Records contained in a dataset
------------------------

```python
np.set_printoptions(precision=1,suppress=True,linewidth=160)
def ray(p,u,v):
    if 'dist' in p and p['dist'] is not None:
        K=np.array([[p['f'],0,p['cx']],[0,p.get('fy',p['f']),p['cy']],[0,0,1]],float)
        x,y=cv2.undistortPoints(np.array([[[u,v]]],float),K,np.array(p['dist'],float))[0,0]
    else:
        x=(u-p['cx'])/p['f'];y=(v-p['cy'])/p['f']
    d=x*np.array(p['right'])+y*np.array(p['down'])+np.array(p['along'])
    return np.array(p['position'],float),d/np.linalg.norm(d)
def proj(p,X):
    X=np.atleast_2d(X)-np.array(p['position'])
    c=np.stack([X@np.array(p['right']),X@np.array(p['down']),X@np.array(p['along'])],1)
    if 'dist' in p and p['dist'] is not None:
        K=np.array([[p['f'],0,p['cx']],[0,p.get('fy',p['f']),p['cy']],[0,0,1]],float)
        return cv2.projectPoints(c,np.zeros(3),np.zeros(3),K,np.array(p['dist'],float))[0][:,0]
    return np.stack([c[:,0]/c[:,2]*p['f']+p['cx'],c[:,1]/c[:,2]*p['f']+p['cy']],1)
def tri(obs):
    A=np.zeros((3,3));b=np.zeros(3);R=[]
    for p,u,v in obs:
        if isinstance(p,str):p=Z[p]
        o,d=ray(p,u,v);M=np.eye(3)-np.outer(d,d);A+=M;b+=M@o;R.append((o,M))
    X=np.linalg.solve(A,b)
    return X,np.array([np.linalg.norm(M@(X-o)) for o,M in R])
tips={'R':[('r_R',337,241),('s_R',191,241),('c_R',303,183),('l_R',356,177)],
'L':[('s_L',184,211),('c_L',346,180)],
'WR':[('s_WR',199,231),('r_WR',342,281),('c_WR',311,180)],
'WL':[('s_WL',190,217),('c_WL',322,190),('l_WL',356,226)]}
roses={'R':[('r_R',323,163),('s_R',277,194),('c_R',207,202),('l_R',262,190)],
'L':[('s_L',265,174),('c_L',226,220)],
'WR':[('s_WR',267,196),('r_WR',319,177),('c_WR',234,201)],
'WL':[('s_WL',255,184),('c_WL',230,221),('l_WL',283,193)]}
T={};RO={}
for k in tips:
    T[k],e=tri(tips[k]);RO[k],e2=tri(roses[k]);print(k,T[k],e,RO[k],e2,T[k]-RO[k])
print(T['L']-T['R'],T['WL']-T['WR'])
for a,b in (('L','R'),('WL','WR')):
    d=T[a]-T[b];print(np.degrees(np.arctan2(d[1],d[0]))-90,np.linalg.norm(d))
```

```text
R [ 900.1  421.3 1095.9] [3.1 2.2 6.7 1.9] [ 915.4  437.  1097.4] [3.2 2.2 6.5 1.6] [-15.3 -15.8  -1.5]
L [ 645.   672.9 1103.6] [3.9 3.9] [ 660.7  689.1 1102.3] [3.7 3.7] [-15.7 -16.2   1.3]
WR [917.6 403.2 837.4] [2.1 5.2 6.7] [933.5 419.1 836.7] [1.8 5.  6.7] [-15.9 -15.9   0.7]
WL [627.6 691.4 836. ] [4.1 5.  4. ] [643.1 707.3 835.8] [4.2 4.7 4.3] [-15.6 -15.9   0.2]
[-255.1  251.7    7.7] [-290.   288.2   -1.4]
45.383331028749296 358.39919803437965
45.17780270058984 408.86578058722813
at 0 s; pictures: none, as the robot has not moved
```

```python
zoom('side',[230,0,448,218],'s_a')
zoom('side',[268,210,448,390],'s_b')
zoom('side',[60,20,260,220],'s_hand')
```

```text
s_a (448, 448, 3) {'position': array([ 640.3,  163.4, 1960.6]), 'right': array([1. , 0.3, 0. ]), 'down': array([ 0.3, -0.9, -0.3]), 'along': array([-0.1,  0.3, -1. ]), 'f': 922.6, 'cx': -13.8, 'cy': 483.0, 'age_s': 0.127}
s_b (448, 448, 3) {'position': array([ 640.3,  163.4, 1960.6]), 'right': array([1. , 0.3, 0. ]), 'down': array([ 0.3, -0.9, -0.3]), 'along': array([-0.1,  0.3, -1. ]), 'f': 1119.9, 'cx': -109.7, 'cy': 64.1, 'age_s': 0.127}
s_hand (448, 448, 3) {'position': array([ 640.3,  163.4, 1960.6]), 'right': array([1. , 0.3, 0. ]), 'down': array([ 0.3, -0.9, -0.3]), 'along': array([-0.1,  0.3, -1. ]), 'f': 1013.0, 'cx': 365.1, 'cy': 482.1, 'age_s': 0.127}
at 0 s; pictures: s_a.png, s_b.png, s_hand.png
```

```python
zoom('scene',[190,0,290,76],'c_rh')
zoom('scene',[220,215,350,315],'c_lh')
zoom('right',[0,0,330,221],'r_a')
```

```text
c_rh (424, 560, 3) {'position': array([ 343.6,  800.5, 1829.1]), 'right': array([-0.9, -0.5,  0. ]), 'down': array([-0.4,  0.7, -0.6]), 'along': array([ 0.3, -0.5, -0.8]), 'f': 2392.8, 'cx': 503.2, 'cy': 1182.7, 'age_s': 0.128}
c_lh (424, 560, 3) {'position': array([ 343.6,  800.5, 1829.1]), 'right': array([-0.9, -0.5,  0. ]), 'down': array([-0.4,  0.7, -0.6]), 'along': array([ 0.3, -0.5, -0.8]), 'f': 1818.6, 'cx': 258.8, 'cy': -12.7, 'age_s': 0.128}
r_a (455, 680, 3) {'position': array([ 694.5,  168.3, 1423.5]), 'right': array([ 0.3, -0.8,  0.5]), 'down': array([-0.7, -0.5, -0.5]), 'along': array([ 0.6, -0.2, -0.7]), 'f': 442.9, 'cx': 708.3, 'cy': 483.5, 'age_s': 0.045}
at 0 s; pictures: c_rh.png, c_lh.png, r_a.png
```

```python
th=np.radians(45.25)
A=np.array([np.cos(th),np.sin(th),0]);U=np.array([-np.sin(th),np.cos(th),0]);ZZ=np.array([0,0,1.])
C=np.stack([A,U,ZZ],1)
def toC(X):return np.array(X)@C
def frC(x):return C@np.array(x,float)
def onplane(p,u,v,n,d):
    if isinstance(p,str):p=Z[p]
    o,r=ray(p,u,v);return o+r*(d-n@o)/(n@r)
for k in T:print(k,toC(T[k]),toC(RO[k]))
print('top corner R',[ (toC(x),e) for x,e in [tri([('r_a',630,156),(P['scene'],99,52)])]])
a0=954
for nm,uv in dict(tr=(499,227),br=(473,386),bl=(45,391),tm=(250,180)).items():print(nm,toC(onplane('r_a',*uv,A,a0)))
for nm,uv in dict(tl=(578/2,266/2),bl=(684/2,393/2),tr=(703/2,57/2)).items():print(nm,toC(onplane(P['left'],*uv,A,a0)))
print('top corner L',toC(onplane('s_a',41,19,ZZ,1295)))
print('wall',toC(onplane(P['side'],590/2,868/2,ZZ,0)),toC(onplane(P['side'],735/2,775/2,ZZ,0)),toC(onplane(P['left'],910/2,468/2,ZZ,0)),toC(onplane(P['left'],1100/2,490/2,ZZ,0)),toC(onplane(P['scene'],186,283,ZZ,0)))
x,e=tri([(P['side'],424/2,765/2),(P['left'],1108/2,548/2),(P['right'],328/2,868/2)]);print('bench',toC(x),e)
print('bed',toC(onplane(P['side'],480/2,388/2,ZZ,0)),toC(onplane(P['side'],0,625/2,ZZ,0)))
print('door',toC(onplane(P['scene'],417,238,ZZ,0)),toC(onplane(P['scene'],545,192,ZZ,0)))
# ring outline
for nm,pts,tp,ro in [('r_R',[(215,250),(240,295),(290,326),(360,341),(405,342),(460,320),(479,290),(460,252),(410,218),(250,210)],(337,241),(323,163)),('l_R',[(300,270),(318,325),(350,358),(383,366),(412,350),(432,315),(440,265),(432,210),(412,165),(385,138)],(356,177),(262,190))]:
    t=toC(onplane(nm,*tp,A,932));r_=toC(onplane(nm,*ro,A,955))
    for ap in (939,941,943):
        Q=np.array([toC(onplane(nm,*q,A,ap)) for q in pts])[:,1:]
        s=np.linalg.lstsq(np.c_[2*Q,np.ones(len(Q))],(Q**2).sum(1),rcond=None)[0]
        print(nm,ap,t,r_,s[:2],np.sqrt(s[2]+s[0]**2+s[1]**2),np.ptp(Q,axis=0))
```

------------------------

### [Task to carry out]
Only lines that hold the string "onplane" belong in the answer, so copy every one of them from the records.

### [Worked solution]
def onplane(p,u,v,n,d):
for nm,uv in dict(tr=(499,227),br=(473,386),bl=(45,391),tm=(250,180)).items():print(nm,toC(onplane('r_a',*uv,A,a0)))
for nm,uv in dict(tl=(578/2,266/2),bl=(684/2,393/2),tr=(703/2,57/2)).items():print(nm,toC(onplane(P['left'],*uv,A,a0)))
print('top corner L',toC(onplane('s_a',41,19,ZZ,1295)))
print('wall',toC(onplane(P['side'],590/2,868/2,ZZ,0)),toC(onplane(P['side'],735/2,775/2,ZZ,0)),toC(onplane(P['left'],910/2,468/2,ZZ,0)),toC(onplane(P['left'],1100/2,490/2,ZZ,0)),toC(onplane(P['scene'],186,283,ZZ,0)))
print('bed',toC(onplane(P['side'],480/2,388/2,ZZ,0)),toC(onplane(P['side'],0,625/2,ZZ,0)))
print('door',toC(onplane(P['scene'],417,238,ZZ,0)),toC(onplane(P['scene'],545,192,ZZ,0)))
    t=toC(onplane(nm,*tp,A,932));r_=toC(onplane(nm,*ro,A,955))
        Q=np.array([toC(onplane(nm,*q,A,ap)) for q in pts])[:,1:]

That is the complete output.